Lasso est un ancien banquier de Guayaquil, qui a créé le parti CREO en 2010. Beaucoup pensent que CREO n’était qu’une plateforme électorale destinée à le mener à la présidence. En 2013 il a obtenu 22,3 % des voix, se plaçant ainsi en seconde position derrière Correa. Il défend des idées économiques libérales, un rôle restreint de l’Etat, et prône une vision conservatrice de la société, centrée sur la famille. Sa campagne électorale pour le premier tour a cherché à se rallier les anti-corréistes durs.
Quel que soit le candidat qui triomphera, il devra se confronter aux incertitudes de l’épuisement d’un cycle politique.
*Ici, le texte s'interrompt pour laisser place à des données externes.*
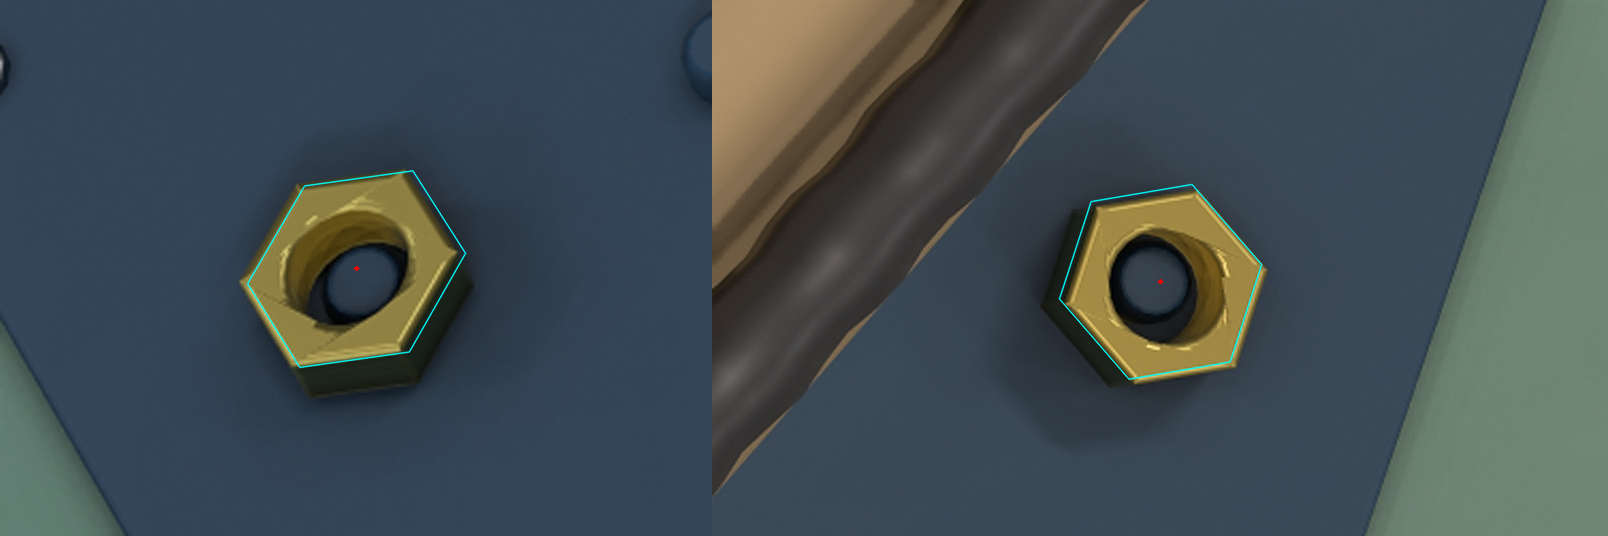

Il héritera d’un pays avec une économie en récession, affectée par un gros déficit budgétaire et des déséquilibres extérieurs sévères. Afin de faire face aux élections avec une plus grande chance de succès, le gouvernement Correa a masqué la crise financière en contractant des emprunts pour un montant équivalent à 15 % du PIB au cours des douze derniers mois. Et pourtant, l’économie équatorienne a diminué de 1,7 % en 2016, selon les estimations de la Banque Centrale de l’Équateur. Le modèle économique de la “Révolution Citoyenne » a tenu grâce à la prospérité engendrée par le prix élevé du pétrole et une augmentation des recettes fiscales. Il a permis une croissance sans précédent des investissements publics et des dépenses sociales, ne faisant qu’ajouter au prestige charismatique de Correa, qui par ailleurs bénéficiait d’une majorité de 75 % à l’Assemblée Nationale.
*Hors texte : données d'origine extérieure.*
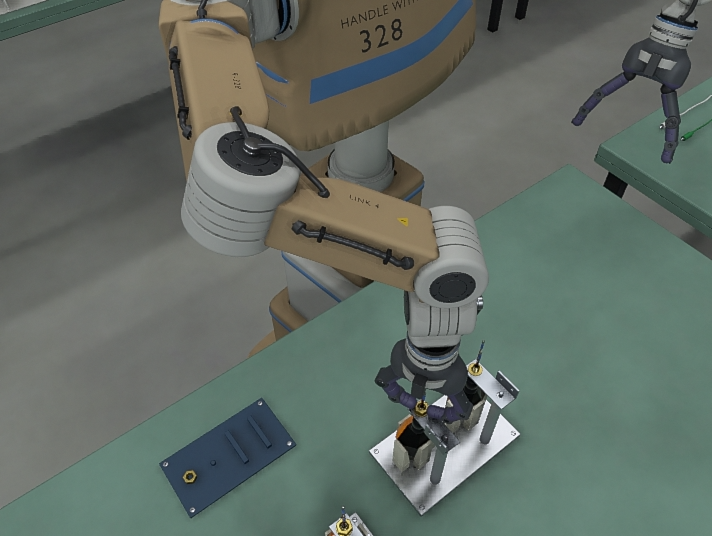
Le nouveau scénario politique montre qu’il y aura une plus grande répartition des forces au Parlement, bien qu’a priori Alianza País reste majoritaire, selon les résultats préliminaires. Si Lasso gagnait les élections, l’Équateur aurait un président avec une minorité législative, ce qui l’exposerait à des relations difficiles avec l’Assemblée, et réitèrerait les vieilles luttes de pouvoir institutionnel propres à la présidence équatorienne. Ce serait plus simple pour Moreno, mais il devrait vivre avec l’ombre de Correa et la menace permanente d’un manque de vrai leadership à Alianza País.
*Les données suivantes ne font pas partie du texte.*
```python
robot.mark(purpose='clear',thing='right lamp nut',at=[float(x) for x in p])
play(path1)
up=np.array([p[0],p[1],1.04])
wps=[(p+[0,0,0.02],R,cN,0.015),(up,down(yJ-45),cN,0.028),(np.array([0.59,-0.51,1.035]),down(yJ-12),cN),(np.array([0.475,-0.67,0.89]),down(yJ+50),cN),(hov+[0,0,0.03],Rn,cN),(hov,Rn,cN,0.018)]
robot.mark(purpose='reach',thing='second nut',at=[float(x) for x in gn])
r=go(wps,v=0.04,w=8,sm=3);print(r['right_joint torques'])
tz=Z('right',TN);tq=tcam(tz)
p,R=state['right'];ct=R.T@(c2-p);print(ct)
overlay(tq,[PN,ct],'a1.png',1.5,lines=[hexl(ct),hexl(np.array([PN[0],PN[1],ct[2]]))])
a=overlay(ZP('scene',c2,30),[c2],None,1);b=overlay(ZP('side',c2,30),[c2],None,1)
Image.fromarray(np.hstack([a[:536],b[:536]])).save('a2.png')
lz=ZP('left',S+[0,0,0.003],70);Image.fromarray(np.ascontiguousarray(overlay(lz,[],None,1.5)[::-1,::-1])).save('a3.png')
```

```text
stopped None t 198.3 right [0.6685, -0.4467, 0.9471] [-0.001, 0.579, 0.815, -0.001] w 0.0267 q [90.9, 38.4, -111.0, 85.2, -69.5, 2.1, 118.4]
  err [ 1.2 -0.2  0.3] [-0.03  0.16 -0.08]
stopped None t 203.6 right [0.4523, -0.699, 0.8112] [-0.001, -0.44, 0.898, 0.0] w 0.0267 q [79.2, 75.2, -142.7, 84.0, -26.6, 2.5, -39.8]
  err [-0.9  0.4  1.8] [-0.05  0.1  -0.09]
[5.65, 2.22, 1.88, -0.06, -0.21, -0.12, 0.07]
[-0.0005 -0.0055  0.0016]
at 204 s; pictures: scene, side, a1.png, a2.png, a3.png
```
Pour Moreno il sera difficile de se convertir, comme l’était Correa, en rassembleur des factions hétérogènes au sein du mouvement. En outre, son candidat à la vice-présidence, Jorge Glas, actuel vice-président, est l’objet de graves accusations de corruption qui ont endommagé son image et son prestige. Si le binôme gagnant était Moreno-Glas, ils auraient à prendre en compte la lassitude de larges secteurs de la société équatorienne après dix ans de polarisation, et les critiques systématiques des opposants au régime. Alianza País a imposé à l’Équateur un système politique marqué par une forte domination de l’exécutif, et la perte conséquente des mécanismes d’équilibre et de balance du pouvoir propres aux démocraties représentatives.
Pour l’Équateur, l’élection du 2 avril soulève des dilemmes complexes. D’une part, surmonter la crise économique sans tomber dans les mêmes scénarios d’instabilité gouvernementale et d’agitation sociale des années quatre vingt dix. Et d’autre part, restaurer un horizon démocratique fondé sur une vision pluraliste de la vie sociale et politique. Quel que soit l’élu, il devra rétablir un climat de dialogue et de tolérance fondé sur le respect de l’exercice des droits et libertés individuels et collectifs. Ce sera le seul antidote possible pour éviter que la polarisation des dix dernières années ne continue de détruire la vie démocratique du pays.